When we get to microeconomics, the neoclassical models are totally defective. Their core assumptions of total rationality and total selfishness are embarrassingly wrong. We have no idea what controls assets prices, or decides credit constraints, or motivates investment decisions. Our models of how people respond to risk are all wrong. We have no formal account of altruism or its limitations. As manufacturing is increasingly automated and work shifts into services, most economic models make no distinction between the two sectors. While finance takes over more and more of our society’s wealth, most formal models of the economy don’t even include a financial sector.

Economic forecasting is no better than chance. The most widely-used asset-pricing model, CAPM, fails completely in empirical tests; its defenders concede this and then have the audacity to declare that it doesn’t matter because the mathematics works. The Black-Scholes derivative-pricing model that caused the Second Depression could easily have been predicted to do so, because it contains a term that assumes normal distributions when we know for a fact that financial markets are fat-tailed; simply put, it claims certain events will never happen that actually occur several times a year.

Worst of all, economics is the field that people listen to. When a psychologist or sociologist says something on television, people say that it sounds interesting and basically ignore it. When an economist says something on television, national policies are shifted accordingly. Austerity exists as national policy in part due to a spreadsheet error by two famous economists.

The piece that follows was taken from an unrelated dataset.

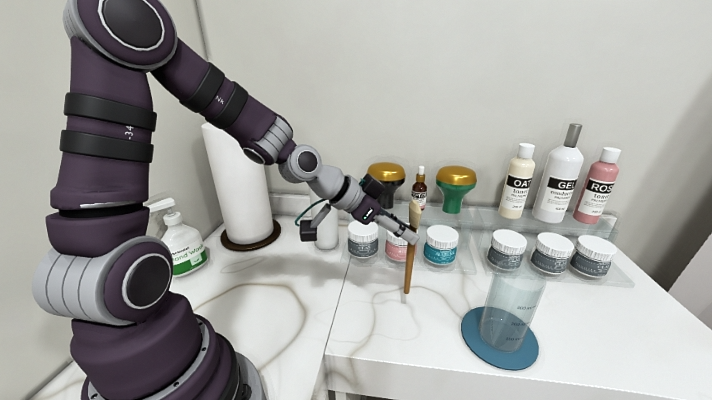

Keynes already knew this in 1936: “The ideas of economists and political philosophers, both when they are right and when they are wrong, are more powerful than is commonly understood. Indeed the world is ruled by little else. Practical men, who believe themselves to be quite exempt from any intellectual influence, are usually the slaves of some defunct economist. Madmen in authority, who hear voices in the air, are distilling their frenzy from some academic scribbler of a few years back.”

Meanwhile, the problems that economics deals with have a direct influence on the lives of millions of people. Bad economics gives us recessions and depressions; it cripples our industries and siphons off wealth to an increasingly corrupt elite. Bad economics literally starves people: It is because of bad economics that there is still such a thing as world hunger. We have enough food, we have the technology to distribute it—but we don’t have the economic policy to lift people out of poverty so that they can afford to buy it. Bad economics is why we don’t have the funding to cure diabetes or colonize Mars (but we have the funding for oil fracking and aircraft carriers, don’t we?). All of that other scientific research that needs done probably could be done, if the resources of our society were properly distributed and utilized.

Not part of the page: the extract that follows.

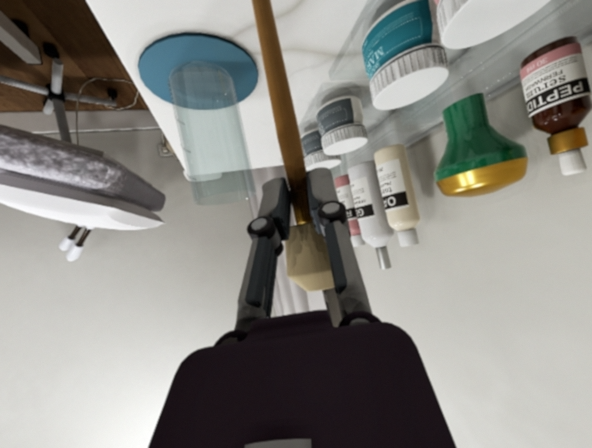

This combination of both overwhelming influence, overwhelming importance and overwhelming error makes economics the low-hanging fruit; you don’t even have to be particularly brilliant to have better ideas than most economists (though no doubt it helps if you are). Economics is where we have a whole bunch of important questions that are unanswered—or the answers we have are wrong. (As Will Rogers said, “It isn’t what we don’t know that gives us trouble, it’s what we know that ain’t so.”)

Thus, rather than tell you go into finance and earn to give, those economists could simply have said: “You should become an economist. You could hardly do worse than we have.”